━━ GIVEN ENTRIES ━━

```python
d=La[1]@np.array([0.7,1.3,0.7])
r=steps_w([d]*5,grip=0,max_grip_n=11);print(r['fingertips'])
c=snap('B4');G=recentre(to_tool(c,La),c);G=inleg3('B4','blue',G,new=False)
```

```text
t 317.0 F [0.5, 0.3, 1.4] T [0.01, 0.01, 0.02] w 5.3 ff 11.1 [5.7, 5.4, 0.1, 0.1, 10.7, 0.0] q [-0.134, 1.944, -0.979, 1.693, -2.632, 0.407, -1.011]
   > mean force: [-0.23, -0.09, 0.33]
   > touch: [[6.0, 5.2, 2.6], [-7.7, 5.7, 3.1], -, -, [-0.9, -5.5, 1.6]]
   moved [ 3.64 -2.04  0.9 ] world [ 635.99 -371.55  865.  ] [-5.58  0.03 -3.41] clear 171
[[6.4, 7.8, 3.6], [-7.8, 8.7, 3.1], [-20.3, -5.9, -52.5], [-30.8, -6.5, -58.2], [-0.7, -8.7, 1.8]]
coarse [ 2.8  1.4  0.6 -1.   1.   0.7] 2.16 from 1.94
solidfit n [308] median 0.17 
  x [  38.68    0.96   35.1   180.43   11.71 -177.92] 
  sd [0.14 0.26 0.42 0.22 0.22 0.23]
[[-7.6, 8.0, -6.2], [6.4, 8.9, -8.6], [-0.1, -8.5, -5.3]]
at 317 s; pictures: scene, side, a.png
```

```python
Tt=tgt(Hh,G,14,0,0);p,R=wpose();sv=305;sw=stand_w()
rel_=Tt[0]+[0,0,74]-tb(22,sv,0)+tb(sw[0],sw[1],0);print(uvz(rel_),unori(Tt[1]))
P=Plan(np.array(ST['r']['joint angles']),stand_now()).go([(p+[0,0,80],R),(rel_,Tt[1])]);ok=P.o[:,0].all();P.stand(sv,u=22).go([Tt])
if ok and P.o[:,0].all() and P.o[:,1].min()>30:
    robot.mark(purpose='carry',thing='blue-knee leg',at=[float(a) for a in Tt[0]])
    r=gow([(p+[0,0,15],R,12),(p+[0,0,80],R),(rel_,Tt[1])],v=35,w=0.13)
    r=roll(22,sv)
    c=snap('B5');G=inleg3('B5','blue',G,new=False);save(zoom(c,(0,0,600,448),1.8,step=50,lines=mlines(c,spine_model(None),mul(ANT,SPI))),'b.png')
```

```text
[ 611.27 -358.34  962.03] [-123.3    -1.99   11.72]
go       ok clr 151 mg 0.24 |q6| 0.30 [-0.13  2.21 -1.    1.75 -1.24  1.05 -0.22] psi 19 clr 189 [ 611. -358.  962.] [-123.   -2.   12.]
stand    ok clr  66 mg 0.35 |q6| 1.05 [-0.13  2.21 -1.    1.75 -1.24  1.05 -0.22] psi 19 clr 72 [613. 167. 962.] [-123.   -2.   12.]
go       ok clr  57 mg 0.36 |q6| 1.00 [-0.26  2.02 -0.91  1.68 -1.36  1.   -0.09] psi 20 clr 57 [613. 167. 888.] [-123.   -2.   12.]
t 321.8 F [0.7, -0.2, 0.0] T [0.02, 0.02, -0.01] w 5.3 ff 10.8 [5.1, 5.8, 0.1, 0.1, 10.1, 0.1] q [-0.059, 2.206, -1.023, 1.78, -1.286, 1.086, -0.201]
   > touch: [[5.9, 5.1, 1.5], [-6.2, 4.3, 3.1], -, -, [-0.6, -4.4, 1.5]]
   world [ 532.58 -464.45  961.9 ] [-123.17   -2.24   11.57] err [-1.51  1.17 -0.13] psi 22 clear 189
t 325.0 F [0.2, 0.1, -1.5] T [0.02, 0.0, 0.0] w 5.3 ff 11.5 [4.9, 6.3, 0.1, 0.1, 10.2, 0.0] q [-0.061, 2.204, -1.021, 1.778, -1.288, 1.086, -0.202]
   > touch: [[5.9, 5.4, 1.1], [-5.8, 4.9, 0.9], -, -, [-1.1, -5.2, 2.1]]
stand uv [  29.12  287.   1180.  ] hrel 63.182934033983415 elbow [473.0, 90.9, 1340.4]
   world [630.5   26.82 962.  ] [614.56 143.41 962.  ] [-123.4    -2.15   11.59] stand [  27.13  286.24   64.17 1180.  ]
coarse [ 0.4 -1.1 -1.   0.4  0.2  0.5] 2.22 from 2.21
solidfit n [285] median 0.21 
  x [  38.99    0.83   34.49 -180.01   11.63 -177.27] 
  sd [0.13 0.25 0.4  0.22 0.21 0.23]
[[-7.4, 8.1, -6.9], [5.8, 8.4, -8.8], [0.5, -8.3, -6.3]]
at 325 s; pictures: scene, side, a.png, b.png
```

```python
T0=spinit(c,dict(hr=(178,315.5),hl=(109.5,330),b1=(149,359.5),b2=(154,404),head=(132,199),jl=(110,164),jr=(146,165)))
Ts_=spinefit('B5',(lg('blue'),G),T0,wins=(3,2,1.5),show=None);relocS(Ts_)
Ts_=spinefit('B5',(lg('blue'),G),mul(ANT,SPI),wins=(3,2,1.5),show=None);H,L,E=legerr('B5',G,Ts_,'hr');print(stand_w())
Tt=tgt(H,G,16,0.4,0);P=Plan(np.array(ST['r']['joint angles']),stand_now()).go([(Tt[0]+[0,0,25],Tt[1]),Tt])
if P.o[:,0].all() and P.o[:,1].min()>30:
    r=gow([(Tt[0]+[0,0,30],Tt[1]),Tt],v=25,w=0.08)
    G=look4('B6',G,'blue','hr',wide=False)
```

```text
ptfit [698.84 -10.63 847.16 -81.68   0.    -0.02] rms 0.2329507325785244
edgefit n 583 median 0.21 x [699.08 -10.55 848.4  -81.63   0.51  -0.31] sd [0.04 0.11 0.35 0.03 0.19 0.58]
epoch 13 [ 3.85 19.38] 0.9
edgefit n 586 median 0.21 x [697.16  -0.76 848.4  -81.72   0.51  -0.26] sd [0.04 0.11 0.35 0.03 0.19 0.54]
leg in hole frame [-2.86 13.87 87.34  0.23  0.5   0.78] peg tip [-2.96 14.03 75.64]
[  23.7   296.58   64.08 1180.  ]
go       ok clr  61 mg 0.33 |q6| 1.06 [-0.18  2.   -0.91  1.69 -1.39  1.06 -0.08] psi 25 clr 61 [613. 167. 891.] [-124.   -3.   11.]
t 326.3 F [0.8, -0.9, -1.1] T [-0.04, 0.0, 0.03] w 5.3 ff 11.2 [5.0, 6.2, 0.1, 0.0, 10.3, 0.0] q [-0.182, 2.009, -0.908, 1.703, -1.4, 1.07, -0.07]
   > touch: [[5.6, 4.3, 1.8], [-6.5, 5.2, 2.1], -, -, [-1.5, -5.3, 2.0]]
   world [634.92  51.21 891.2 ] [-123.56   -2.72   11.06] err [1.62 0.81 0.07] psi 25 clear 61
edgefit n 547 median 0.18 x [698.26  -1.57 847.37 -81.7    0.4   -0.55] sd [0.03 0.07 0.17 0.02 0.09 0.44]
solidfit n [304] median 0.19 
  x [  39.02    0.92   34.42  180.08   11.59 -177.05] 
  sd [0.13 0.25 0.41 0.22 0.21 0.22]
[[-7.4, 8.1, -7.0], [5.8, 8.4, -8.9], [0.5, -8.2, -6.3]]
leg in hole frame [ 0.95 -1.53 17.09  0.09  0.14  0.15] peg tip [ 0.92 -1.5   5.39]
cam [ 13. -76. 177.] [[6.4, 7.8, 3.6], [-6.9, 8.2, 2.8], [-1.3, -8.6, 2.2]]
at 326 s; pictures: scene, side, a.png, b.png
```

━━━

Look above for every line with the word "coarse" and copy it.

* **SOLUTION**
coarse [ 2.8  1.4  0.6 -1.   1.   0.7] 2.16 from 1.94
coarse [ 0.4 -1.1 -1.   0.4  0.2  0.5] 2.22 from 2.21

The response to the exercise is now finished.